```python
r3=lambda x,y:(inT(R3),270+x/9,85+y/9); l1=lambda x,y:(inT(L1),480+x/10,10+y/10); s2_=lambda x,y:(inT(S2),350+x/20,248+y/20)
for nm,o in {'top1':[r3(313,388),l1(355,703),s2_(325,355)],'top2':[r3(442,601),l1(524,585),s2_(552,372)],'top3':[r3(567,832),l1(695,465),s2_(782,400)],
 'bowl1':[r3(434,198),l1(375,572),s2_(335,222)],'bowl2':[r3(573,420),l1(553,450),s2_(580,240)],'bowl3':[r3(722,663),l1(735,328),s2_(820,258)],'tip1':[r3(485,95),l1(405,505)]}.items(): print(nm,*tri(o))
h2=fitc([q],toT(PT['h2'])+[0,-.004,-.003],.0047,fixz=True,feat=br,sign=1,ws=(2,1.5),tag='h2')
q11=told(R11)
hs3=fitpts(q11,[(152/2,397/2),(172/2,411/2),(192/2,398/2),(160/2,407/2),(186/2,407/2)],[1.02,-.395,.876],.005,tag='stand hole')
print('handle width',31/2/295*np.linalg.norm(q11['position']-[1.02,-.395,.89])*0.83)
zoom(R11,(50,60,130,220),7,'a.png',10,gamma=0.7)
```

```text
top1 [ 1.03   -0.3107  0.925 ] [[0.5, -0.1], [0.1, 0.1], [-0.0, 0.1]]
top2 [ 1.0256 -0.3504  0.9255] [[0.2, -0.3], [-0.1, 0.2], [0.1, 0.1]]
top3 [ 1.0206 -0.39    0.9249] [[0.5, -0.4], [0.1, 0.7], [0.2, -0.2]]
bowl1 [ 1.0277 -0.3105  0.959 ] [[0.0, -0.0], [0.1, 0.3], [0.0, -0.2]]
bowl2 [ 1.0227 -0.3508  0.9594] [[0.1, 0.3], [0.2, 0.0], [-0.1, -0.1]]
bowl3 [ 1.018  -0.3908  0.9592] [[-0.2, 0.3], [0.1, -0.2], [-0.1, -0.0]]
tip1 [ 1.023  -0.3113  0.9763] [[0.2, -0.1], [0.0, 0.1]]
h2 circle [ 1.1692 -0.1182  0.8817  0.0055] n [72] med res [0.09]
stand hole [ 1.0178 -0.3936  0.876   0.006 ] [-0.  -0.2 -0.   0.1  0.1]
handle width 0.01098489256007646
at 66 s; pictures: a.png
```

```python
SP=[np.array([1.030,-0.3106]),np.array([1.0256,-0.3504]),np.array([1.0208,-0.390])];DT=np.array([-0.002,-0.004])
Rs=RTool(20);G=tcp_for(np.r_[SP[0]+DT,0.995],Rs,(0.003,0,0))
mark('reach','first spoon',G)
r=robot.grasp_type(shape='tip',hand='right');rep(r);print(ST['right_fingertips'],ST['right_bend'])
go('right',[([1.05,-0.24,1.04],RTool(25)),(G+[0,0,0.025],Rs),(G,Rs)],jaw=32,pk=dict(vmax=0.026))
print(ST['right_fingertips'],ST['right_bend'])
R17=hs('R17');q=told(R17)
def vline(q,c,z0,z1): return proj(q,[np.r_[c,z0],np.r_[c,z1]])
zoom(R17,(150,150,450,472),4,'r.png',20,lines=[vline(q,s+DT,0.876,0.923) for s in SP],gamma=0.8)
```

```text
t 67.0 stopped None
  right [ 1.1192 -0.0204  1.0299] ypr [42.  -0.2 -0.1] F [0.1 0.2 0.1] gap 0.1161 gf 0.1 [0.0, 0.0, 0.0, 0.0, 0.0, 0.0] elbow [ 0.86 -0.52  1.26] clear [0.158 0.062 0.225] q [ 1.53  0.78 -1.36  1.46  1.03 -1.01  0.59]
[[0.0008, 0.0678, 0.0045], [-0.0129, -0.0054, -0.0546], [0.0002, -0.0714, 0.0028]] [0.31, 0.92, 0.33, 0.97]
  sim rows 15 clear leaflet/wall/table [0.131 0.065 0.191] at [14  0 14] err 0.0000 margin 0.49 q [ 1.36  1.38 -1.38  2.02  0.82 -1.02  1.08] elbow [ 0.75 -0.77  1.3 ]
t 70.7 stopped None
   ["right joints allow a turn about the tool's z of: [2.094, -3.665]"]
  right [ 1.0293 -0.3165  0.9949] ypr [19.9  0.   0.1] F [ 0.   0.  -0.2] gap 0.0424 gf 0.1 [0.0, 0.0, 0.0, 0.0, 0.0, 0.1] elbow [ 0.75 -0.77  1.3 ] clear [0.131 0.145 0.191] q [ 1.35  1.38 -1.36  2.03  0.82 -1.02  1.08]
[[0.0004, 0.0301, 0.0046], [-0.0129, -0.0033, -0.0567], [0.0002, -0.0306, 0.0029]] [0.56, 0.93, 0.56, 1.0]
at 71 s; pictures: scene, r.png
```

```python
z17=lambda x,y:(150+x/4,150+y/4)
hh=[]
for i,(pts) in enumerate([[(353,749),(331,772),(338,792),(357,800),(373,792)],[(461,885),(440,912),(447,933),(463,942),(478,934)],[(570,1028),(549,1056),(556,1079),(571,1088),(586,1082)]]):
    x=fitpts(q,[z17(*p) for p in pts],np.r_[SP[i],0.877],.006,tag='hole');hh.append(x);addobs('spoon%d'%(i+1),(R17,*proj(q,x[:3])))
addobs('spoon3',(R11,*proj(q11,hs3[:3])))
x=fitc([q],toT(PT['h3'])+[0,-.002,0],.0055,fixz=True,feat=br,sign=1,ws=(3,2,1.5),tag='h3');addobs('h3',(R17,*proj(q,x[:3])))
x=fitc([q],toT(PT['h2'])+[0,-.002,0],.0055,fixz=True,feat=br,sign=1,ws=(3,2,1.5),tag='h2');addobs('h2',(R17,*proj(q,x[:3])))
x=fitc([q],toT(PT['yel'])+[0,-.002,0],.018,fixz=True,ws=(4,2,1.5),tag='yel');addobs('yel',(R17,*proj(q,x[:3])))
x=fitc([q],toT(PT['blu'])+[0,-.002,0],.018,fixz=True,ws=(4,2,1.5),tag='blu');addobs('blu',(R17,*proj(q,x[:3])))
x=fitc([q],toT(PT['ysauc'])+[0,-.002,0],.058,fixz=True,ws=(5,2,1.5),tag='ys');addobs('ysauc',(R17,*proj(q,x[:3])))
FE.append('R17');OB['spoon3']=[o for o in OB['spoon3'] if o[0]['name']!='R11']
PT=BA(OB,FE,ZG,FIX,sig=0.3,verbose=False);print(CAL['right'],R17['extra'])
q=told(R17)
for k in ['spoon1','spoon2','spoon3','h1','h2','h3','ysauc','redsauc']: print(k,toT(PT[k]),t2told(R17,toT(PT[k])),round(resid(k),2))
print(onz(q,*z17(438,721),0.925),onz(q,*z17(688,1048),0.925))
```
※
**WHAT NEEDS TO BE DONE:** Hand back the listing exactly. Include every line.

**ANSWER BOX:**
```python
r3=lambda x,y:(inT(R3),270+x/9,85+y/9); l1=lambda x,y:(inT(L1),480+x/10,10+y/10); s2_=lambda x,y:(inT(S2),350+x/20,248+y/20)
for nm,o in {'top1':[r3(313,388),l1(355,703),s2_(325,355)],'top2':[r3(442,601),l1(524,585),s2_(552,372)],'top3':[r3(567,832),l1(695,465),s2_(782,400)],
 'bowl1':[r3(434,198),l1(375,572),s2_(335,222)],'bowl2':[r3(573,420),l1(553,450),s2_(580,240)],'bowl3':[r3(722,663),l1(735,328),s2_(820,258)],'tip1':[r3(485,95),l1(405,505)]}.items(): print(nm,*tri(o))
h2=fitc([q],toT(PT['h2'])+[0,-.004,-.003],.0047,fixz=True,feat=br,sign=1,ws=(2,1.5),tag='h2')
q11=told(R11)
hs3=fitpts(q11,[(152/2,397/2),(172/2,411/2),(192/2,398/2),(160/2,407/2),(186/2,407/2)],[1.02,-.395,.876],.005,tag='stand hole')
print('handle width',31/2/295*np.linalg.norm(q11['position']-[1.02,-.395,.89])*0.83)
zoom(R11,(50,60,130,220),7,'a.png',10,gamma=0.7)
```

```text
top1 [ 1.03   -0.3107  0.925 ] [[0.5, -0.1], [0.1, 0.1], [-0.0, 0.1]]
top2 [ 1.0256 -0.3504  0.9255] [[0.2, -0.3], [-0.1, 0.2], [0.1, 0.1]]
top3 [ 1.0206 -0.39    0.9249] [[0.5, -0.4], [0.1, 0.7], [0.2, -0.2]]
bowl1 [ 1.0277 -0.3105  0.959 ] [[0.0, -0.0], [0.1, 0.3], [0.0, -0.2]]
bowl2 [ 1.0227 -0.3508  0.9594] [[0.1, 0.3], [0.2, 0.0], [-0.1, -0.1]]
bowl3 [ 1.018  -0.3908  0.9592] [[-0.2, 0.3], [0.1, -0.2], [-0.1, -0.0]]
tip1 [ 1.023  -0.3113  0.9763] [[0.2, -0.1], [0.0, 0.1]]
h2 circle [ 1.1692 -0.1182  0.8817  0.0055] n [72] med res [0.09]
stand hole [ 1.0178 -0.3936  0.876   0.006 ] [-0.  -0.2 -0.   0.1  0.1]
handle width 0.01098489256007646
at 66 s; pictures: a.png
```

```python
SP=[np.array([1.030,-0.3106]),np.array([1.0256,-0.3504]),np.array([1.0208,-0.390])];DT=np.array([-0.002,-0.004])
Rs=RTool(20);G=tcp_for(np.r_[SP[0]+DT,0.995],Rs,(0.003,0,0))
mark('reach','first spoon',G)
r=robot.grasp_type(shape='tip',hand='right');rep(r);print(ST['right_fingertips'],ST['right_bend'])
go('right',[([1.05,-0.24,1.04],RTool(25)),(G+[0,0,0.025],Rs),(G,Rs)],jaw=32,pk=dict(vmax=0.026))
print(ST['right_fingertips'],ST['right_bend'])
R17=hs('R17');q=told(R17)
def vline(q,c,z0,z1): return proj(q,[np.r_[c,z0],np.r_[c,z1]])
zoom(R17,(150,150,450,472),4,'r.png',20,lines=[vline(q,s+DT,0.876,0.923) for s in SP],gamma=0.8)
```

```text
t 67.0 stopped None
  right [ 1.1192 -0.0204  1.0299] ypr [42.  -0.2 -0.1] F [0.1 0.2 0.1] gap 0.1161 gf 0.1 [0.0, 0.0, 0.0, 0.0, 0.0, 0.0] elbow [ 0.86 -0.52  1.26] clear [0.158 0.062 0.225] q [ 1.53  0.78 -1.36  1.46  1.03 -1.01  0.59]
[[0.0008, 0.0678, 0.0045], [-0.0129, -0.0054, -0.0546], [0.0002, -0.0714, 0.0028]] [0.31, 0.92, 0.33, 0.97]
  sim rows 15 clear leaflet/wall/table [0.131 0.065 0.191] at [14  0 14] err 0.0000 margin 0.49 q [ 1.36  1.38 -1.38  2.02  0.82 -1.02  1.08] elbow [ 0.75 -0.77  1.3 ]
t 70.7 stopped None
   ["right joints allow a turn about the tool's z of: [2.094, -3.665]"]
  right [ 1.0293 -0.3165  0.9949] ypr [19.9  0.   0.1] F [ 0.   0.  -0.2] gap 0.0424 gf 0.1 [0.0, 0.0, 0.0, 0.0, 0.0, 0.1] elbow [ 0.75 -0.77  1.3 ] clear [0.131 0.145 0.191] q [ 1.35  1.38 -1.36  2.03  0.82 -1.02  1.08]
[[0.0004, 0.0301, 0.0046], [-0.0129, -0.0033, -0.0567], [0.0002, -0.0306, 0.0029]] [0.56, 0.93, 0.56, 1.0]
at 71 s; pictures: scene, r.png
```

```python
z17=lambda x,y:(150+x/4,150+y/4)
hh=[]
for i,(pts) in enumerate([[(353,749),(331,772),(338,792),(357,800),(373,792)],[(461,885),(440,912),(447,933),(463,942),(478,934)],[(570,1028),(549,1056),(556,1079),(571,1088),(586,1082)]]):
    x=fitpts(q,[z17(*p) for p in pts],np.r_[SP[i],0.877],.006,tag='hole');hh.append(x);addobs('spoon%d'%(i+1),(R17,*proj(q,x[:3])))
addobs('spoon3',(R11,*proj(q11,hs3[:3])))
x=fitc([q],toT(PT['h3'])+[0,-.002,0],.0055,fixz=True,feat=br,sign=1,ws=(3,2,1.5),tag='h3');addobs('h3',(R17,*proj(q,x[:3])))
x=fitc([q],toT(PT['h2'])+[0,-.002,0],.0055,fixz=True,feat=br,sign=1,ws=(3,2,1.5),tag='h2');addobs('h2',(R17,*proj(q,x[:3])))
x=fitc([q],toT(PT['yel'])+[0,-.002,0],.018,fixz=True,ws=(4,2,1.5),tag='yel');addobs('yel',(R17,*proj(q,x[:3])))
x=fitc([q],toT(PT['blu'])+[0,-.002,0],.018,fixz=True,ws=(4,2,1.5),tag='blu');addobs('blu',(R17,*proj(q,x[:3])))
x=fitc([q],toT(PT['ysauc'])+[0,-.002,0],.058,fixz=True,ws=(5,2,1.5),tag='ys');addobs('ysauc',(R17,*proj(q,x[:3])))
FE.append('R17');OB['spoon3']=[o for o in OB['spoon3'] if o[0]['name']!='R11']
PT=BA(OB,FE,ZG,FIX,sig=0.3,verbose=False);print(CAL['right'],R17['extra'])
q=told(R17)
for k in ['spoon1','spoon2','spoon3','h1','h2','h3','ysauc','redsauc']: print(k,toT(PT[k]),t2told(R17,toT(PT[k])),round(resid(k),2))
print(onz(q,*z17(438,721),0.925),onz(q,*z17(688,1048),0.925))
```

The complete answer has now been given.